Maritime News Update Week 27/2018 - Recent News - Tan Cang – Cai Mep International Terminal

Maritime News Update Week 27/2018

ONE STORK of Ocean Network Express docks at TCIT

On June 22, 2018, Tan Cang - Cai Mep International Terminal Co., Ltd. (TCIT), a joint venture between Saigon Newport Corporation and its major partners including MOL (Japan), Wanhai (Taiwan) and Hanjin transportation (Korea) have solemnly held a ceremony to welcome the ship ONE STORK of Ocean Network Express (ONE) operated the service EC4 (THE Alliance). EC4 directly connects TCIT to the East Coast of the United States.

Receiving support and coordination from Vung Tau port authority and pilot, functional units and departments of Ba Ria - Vung Tau Province, TCIT successfully received the ONE STORK with full load up to 139,500 DWT. The new-generation ship stretches 364 meters in length and has an intake capacity of 14,028 twenty-foot equivalent units (TEUs) and is equipped many new hull improvements and technologies that can help reduce emissions and fuel consumption. The ship is designed to connect key ports in Asia and large ports in the United States, helping cut shipping time down to 25 days. Its passage is planned to ply the route Kaohsiung – Hong Kong – Yantian – TCIT – Singapore – New York – Norfolk – Savannah – Jacksonville – Charleston – Singapore.

This great event once again confirms the great trust and support of our customers to TCIT. TCIT has received large container ships of up to 14,000 TEUs, pushing up its market share for cargo in the Cai Mep-Thi Vai area. Further, this direct Vietnam-US container shipping service is expected to reduce seaborne transport and logistics costs and enhance the competitiveness of Vietnam’s imports and exports.

Two 11,000 TEU Newbuildings Delivered to HMM

Hanjin Subic has delivered two mega containership newbuildings to South Korean shipping company Hyundai Merchant Marine’s (HMM).

The two 11,000 TEU sister ships, HMM Blessing and HMM Promise, were handed over to their owner on June 26 and 30, respectively.

Originally ordered by Greek-based Oceanbulk Container Carriers in 2014, the ships were transferred to HMM as part of a resale transaction in 2017.

Each of the 126,400 DWT boxships features a length of 317.33 meters and a width of 48.2 meters. In addition, each of them currently has a market value of around USD 72.6 million.

As explained by the shipbuilder, both vessels were equipped with scrubber systems to reduce sulfur emissions. What is more, these newly-built ships were retrofitted with external lashing bridges in order to increase their standard capacity and accommodate more 40-foot containers on board.

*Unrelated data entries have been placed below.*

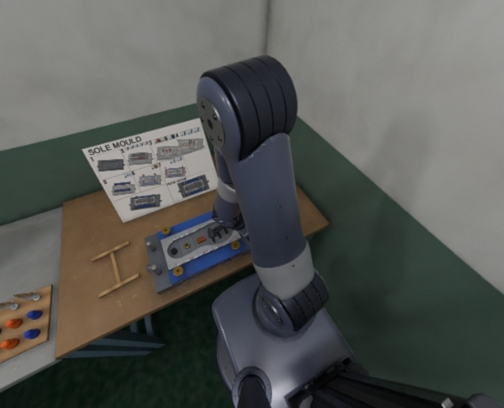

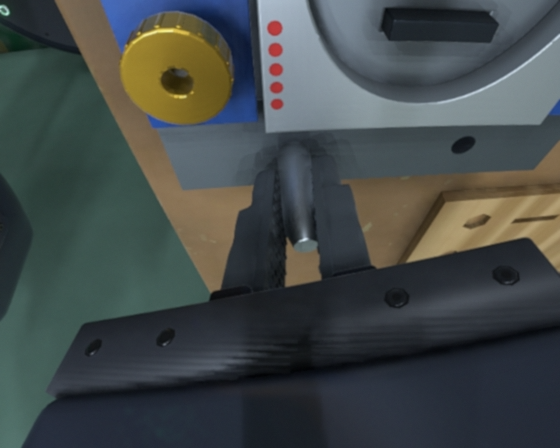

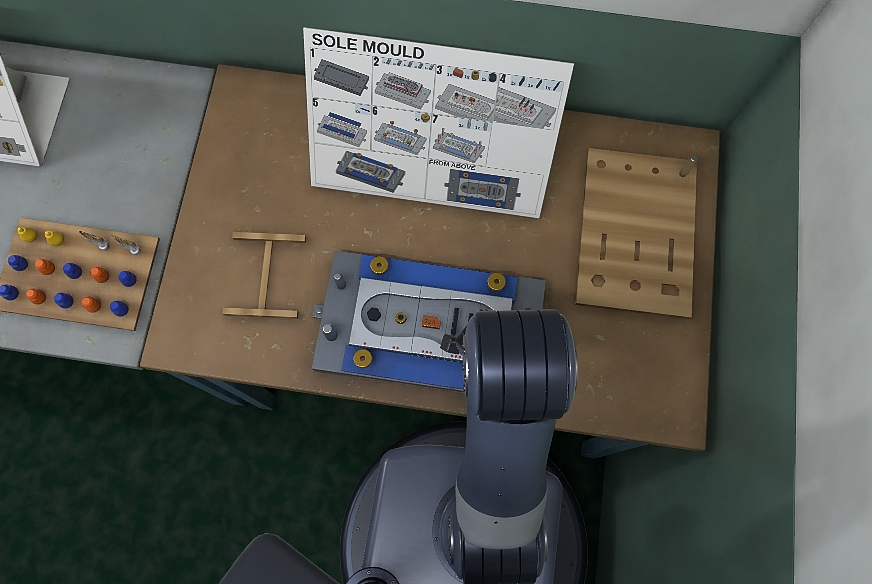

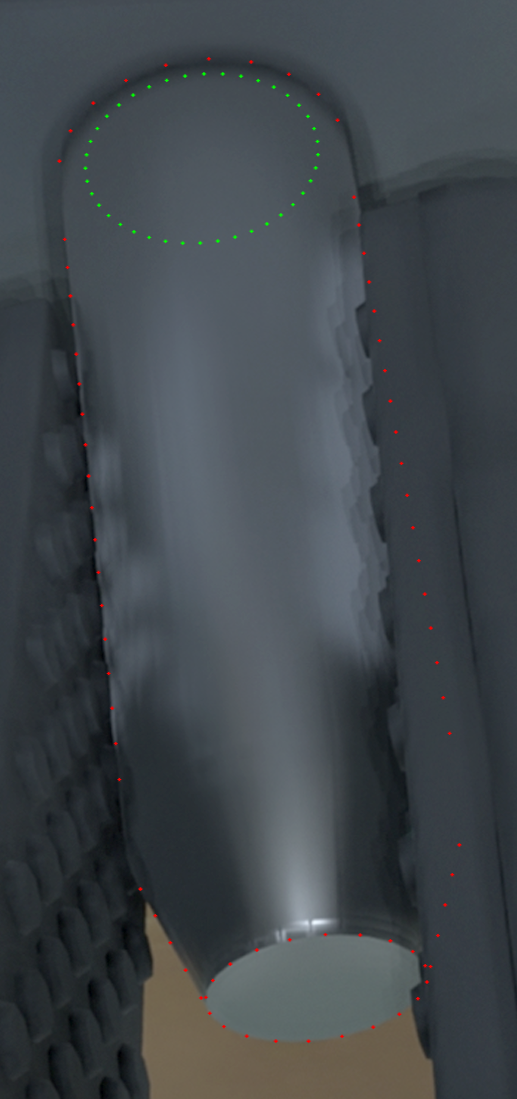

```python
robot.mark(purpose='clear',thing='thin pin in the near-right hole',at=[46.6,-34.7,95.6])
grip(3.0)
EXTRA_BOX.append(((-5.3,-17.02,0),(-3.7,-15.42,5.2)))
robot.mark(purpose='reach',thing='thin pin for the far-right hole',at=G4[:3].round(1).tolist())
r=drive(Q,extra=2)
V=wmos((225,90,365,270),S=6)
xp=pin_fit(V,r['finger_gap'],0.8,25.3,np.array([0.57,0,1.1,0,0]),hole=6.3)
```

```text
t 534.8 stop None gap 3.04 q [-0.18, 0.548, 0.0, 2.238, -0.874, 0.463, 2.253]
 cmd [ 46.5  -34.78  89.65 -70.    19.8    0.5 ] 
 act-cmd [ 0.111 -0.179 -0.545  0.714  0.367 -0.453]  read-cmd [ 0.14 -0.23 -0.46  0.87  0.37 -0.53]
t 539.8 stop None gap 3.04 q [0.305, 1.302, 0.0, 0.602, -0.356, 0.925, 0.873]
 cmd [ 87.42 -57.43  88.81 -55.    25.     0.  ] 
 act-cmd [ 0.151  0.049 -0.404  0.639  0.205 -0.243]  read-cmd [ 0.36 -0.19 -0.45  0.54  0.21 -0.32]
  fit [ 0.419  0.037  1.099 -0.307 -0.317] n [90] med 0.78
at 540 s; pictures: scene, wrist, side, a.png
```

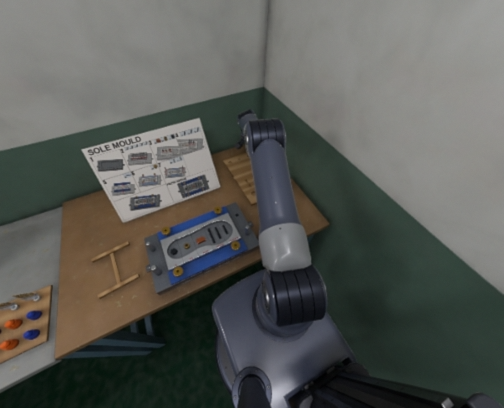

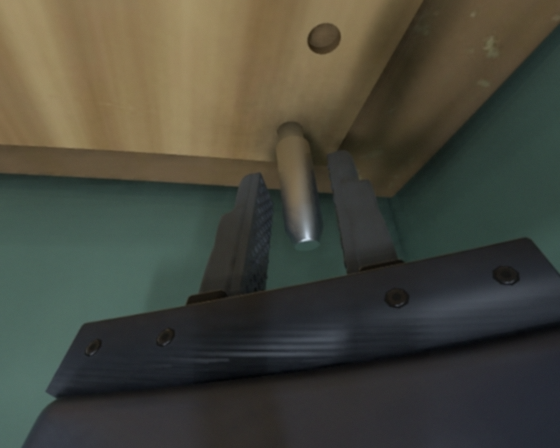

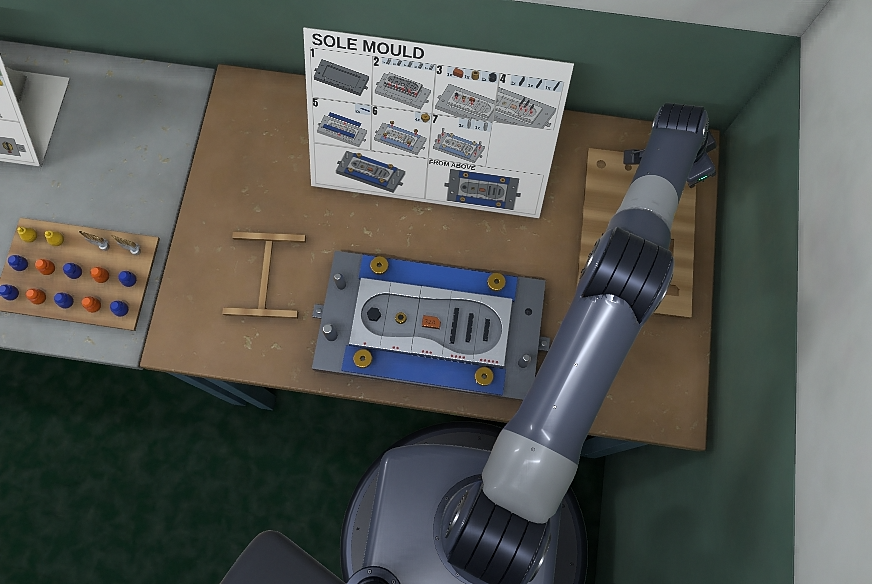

Apart from the recently delivered containership pair fitted with scrubbers, HMM is also planning to install exhaust gas cleaning systems on a number of its vessels.

However, the spokesperson has not unveiled more details regarding the price, the type or the number of vessels to be equipped with scrubbers.

COSCO Shipping to Sell OOIL Shares to Restore Public Float

COSCO Shipping Holdings Co revealed plans to sell up to 15.1 pct of the total issued share capital of Orient Overseas International Lines (OOIL).

COSCO said that the sale plan will only take place in the event the public float of OOIL falls below 25 pct as required under listing rules and to the extent that would restore public float.

The Chinese major plans to sell up to 94,494,789 OOIL shares at the sale price of HKD 78.6, bringing the total value of the sale to HKD 7.43 billion (USD 947 million).

The announcement is being made following approval from the Chinese anti-trust body for COSCO’s USD 6.3 billion takeover of OOIL at the end of June.

The approval came in the nick of time to enable COSCO to meet its previously set date for the completion of the acquisition, which was scheduled for the end of June.

Once the merger is completed, COSCO would hold 90.1% of OOIL, thus becoming the world’s third-largest container carrier. COSCO would have a combined fleet of 400 vessels, with capacity exceeding 2.9 million TEUs including orderbook.

CMA CGM Extends Charter for Diana Containerships’ Unit

Athens-based boxship owner Diana Containerships has agreed with French major CMA CGM to extend the present time charter contract for one of its Panamax container vessels.

Under the deal, Diana Containerships’ 3,739 TEU container vessel, Domingo, will continue working for CMA CGM at a gross charter rate of USD 12,800 per day.

The new charter period, which would last for eight to eleven months, will commence on August 3, 2018.

Diana Containerships informed that the employment extension is expected to generate USD 3.07 million of gross revenue for the minimum scheduled period of the time charter extension.

The 2001-built Domingo is currently chartered at a gross charter rate of USD 8,500 per day.

Upon completion of the previously announced sale of a Post-Panamax container vessel Hamburg, Diana Containerships’ fleet will consist of 4 container vessels.